OMG! Those 3foottall, egregiously garish monstrosities? Think of the Crown Jewels attacked with a Bedazzler! They would blind a seeing-eye dog and make Stevie Wonder see again! In a flash, the chefs took on the sadistic tendencies of a deranged food worker in a school cafeteria. Bizarre ingredients like Drain-O, Pepto Bismol, Pickled Pig’s feet, and (awk!) tofu were added to render their chilis inedible, at best, and downright disgusting to the unsuspecting crowds. During the “tasting,” most of the judges staggered around like naughty kids after having their mouths washed out with soap. Luckily, one of our residents, a former flight attendant for Humpty-Bumpy Airways, brought a handy supply of “Barf Bags.” Hooray!

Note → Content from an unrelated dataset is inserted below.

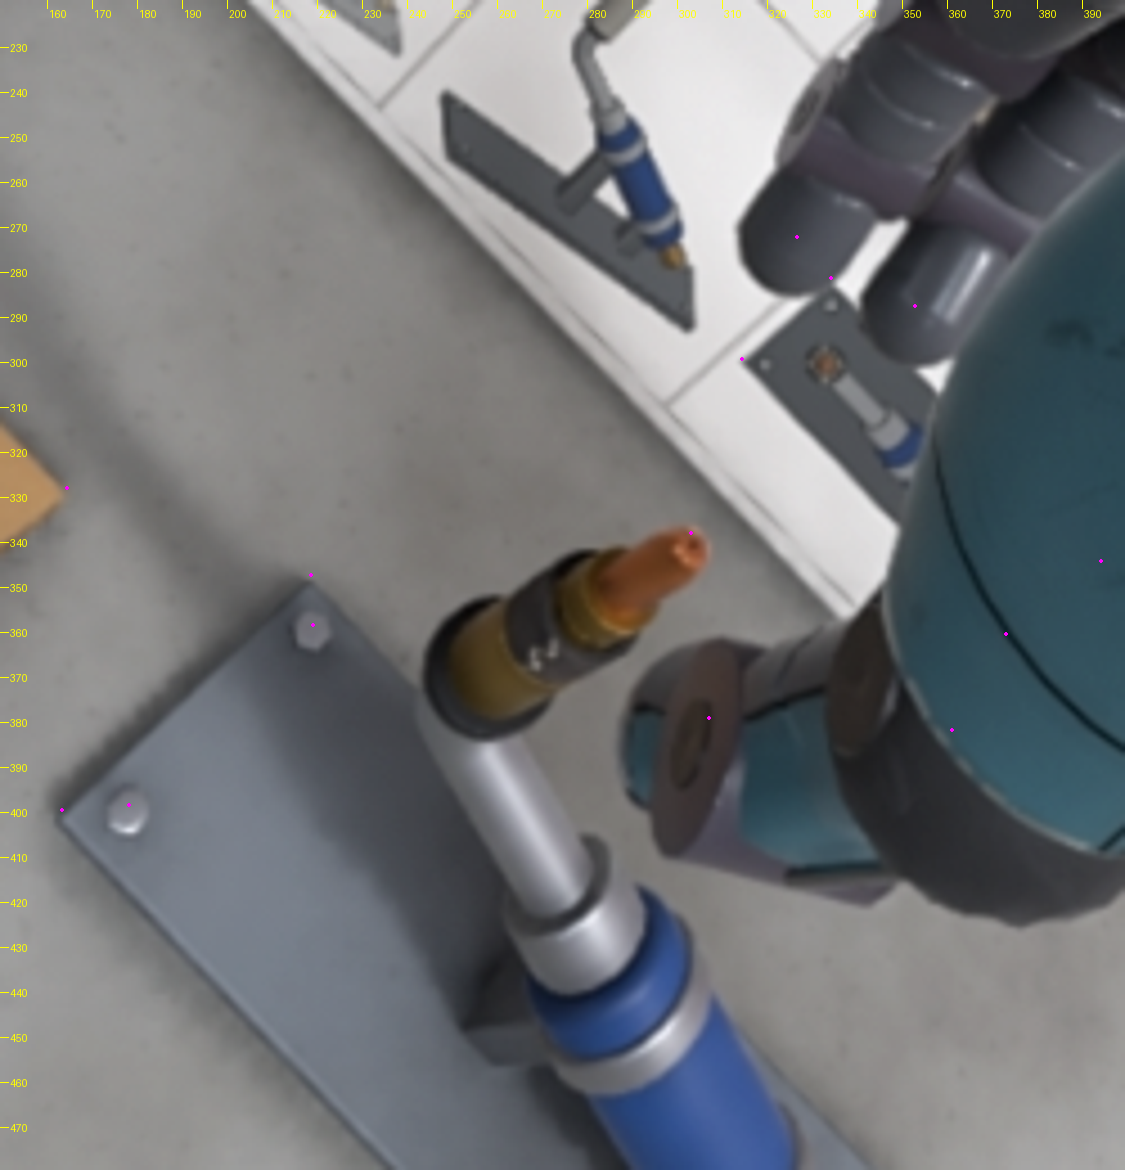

The day was saved by all the home cooks who brought salads, snacks, and desserts that were delicious! There was a nine-way tie for the trophies, each with no votes, and the “winners” were decided after a bruising and bloody game of Rock-Paper-Scissors. The three finalists all decided to sublet their homes during the required “Display Time” and slinked off to load up their U-Hauls. The rest of Unit 16B danced into the night celebrating the true Masters of Indigestion! URP; what a wonderful night!

Unit 16B Chili Championship—The Real Story!

Larry Ingram

Unit 16B has something going on all the time. The annual Chili Championship is held in the fall of the year. This year 11 chilis were entered into the contest. It was quite a diverse list of chilis from Tex-Mex style, with or without beans, white chicken chili, to chili with various veggies cooked into it. The winners ARE required to display their trophy in the front windows of their house for a month. The trophies will be passed on to next year’s winners.

Unit 16C Oktoberfest

Lucy Lange

All the great people of Unit 16C got together for a night of celebrating Oktoberfest. Sandy and Rick Buonarigo hosted the event. Everyone brought German food. The bratwurst had been cooked in beer with onions. German beer, potato salad, sauerkraut, and German chocolate cake were just some of 20 dishes laid out in the kitchen and dining room. Even Charlie, the Goldendoodle, was into the spirit. He loved the brats (hold the mustard) and the German pretzel with a Bavarian cheese dip. We all went home with takeout boxes so the party lasted for a couple more days as we all had enough food for the next day’s lunch and dinner!